Ответ на этот вопрос можно найти в «Катехизисе революционера», где представлена жесткая и своеобразная модель заговорщической организации. Однако оставив в стороне проблему объяснения механизмов этого Катехизиса, ответ может показаться неудовлетворительным, учитывая, что авторство этого документа дискутируется до сих пор, и до сих пор есть те, кто пытаются снять с Бакунина этот грех. В таком случае следует обратиться к доподлинно бакунинскому сочинению – рукописи, озаглавленной: «Societe international secrete de l'emancipation de l'humanite. But de la societe» («Международное тайное общество освобождения человечества. Цель общества»)46 , сохранившейся в Шведской Королевской библиотеке. Написанная в 1864 г., рукопись отмечает «его (Бакунина) переход от концепции национальных революций к представлению о революции как о явлении главным образом общеевропейском»47 , т.е. относится к заключительному, зрелому этапу бакунинского анархизма.
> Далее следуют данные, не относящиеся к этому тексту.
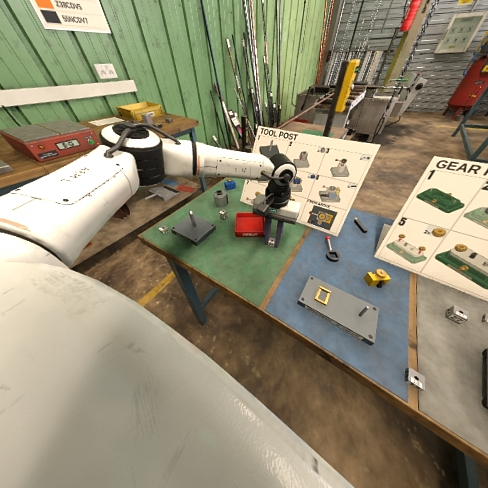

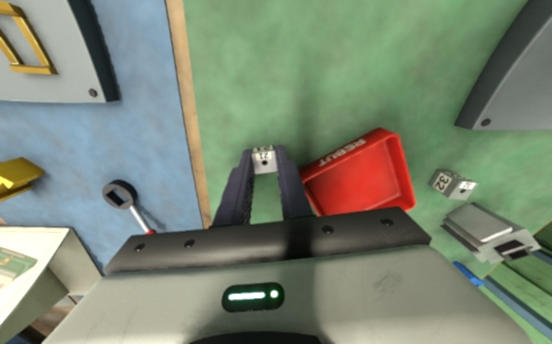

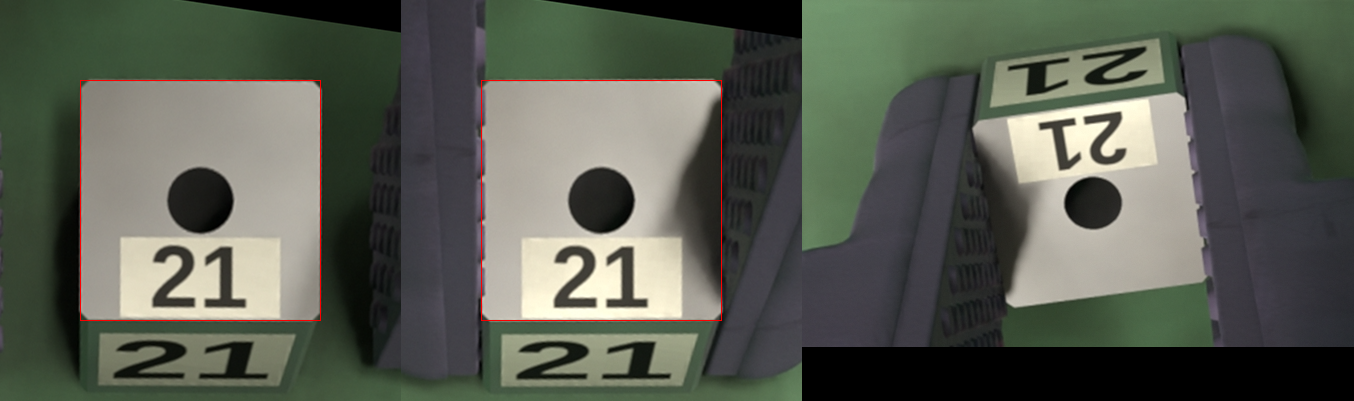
Этот документ мы будем использовать, разумеется, лишь в части, касающейся настоящего исследования.
Целью тайного общества является «объединение революционных элементов всех стран для создания подлинно Священного союза свободы против Священного союза всех тираний в Европе: религиозных, политических, бюрократических и финансовых»48 . С тем же пристрастием к классификациям, которое обнаруживается в Катехизисе, Бакунин подразделяет европейское общество на шесть разрядов – от народной массы, «неспособной двигаться вперед, если ее не ведут за собой», до «либерального меньшинства цивилизованных классов», включающего «писателей, ученых и политических деятелей»49 . Это меньшинство делится на три подразряда, последний из которых состоит из «совсем незначительного меньшинства интеллигентных людей, искренних, страстно преданных делу человечества, преданных ему до конца». Речь идет о «маленькой невидимой секте», которая «во все времена увлекала за собой человечество»50 . Именно эти люди должны будут образовать ядро Общества, которое может быть только тайным: «Создайте его в один прекрасный день открыто, и оно будет заниматься болтовней, а не делом». Необходима не только секретность – Общество нуждается также в единстве, которое может быть обеспечено лишь максимальным совпадением философских, религиозных, политических и социальных убеждений. В его основу следует положить «великий единый принцип, настолько многообещающий и возвышенный, что он станет для людей, признающих его, чем-то вроде религии»51 . Так как «за всеми божественными религиями должен последовать социализм, который в религиозном смысле есть вера в исполнение предназначения человека на земле»52 , Бакунин, обрисовав катастрофическую картину ситуации в современной ему Европе, оправдывающую его проект «тайной организации» или «международного заговора» как единственного спасения, предостерегает против «безумной надежды» на то, что программа «освобождения человечества» может быть реализована в короткий срок и предрекает продолжительный, как минимум в пятьдесят, а то и сто, если не больше, лет, период работы. И здесь Бакунин ссылается на иезуитскую модель, которая затем многократно будет упоминаться в период его сотрудничества с Нечаевым: «Как иезуиты, создавшие тайные общества с лучшей в мире организацией, неустанно и ожесточенно трудились свыше двух веков, чтобы уничтожить всякую свободу в мире, мы, желающие ее торжества, основали общество на долгий срок, которое должно нас пережить и которое будет распущено только тогда, когда вся его программа будет выполнена»53 .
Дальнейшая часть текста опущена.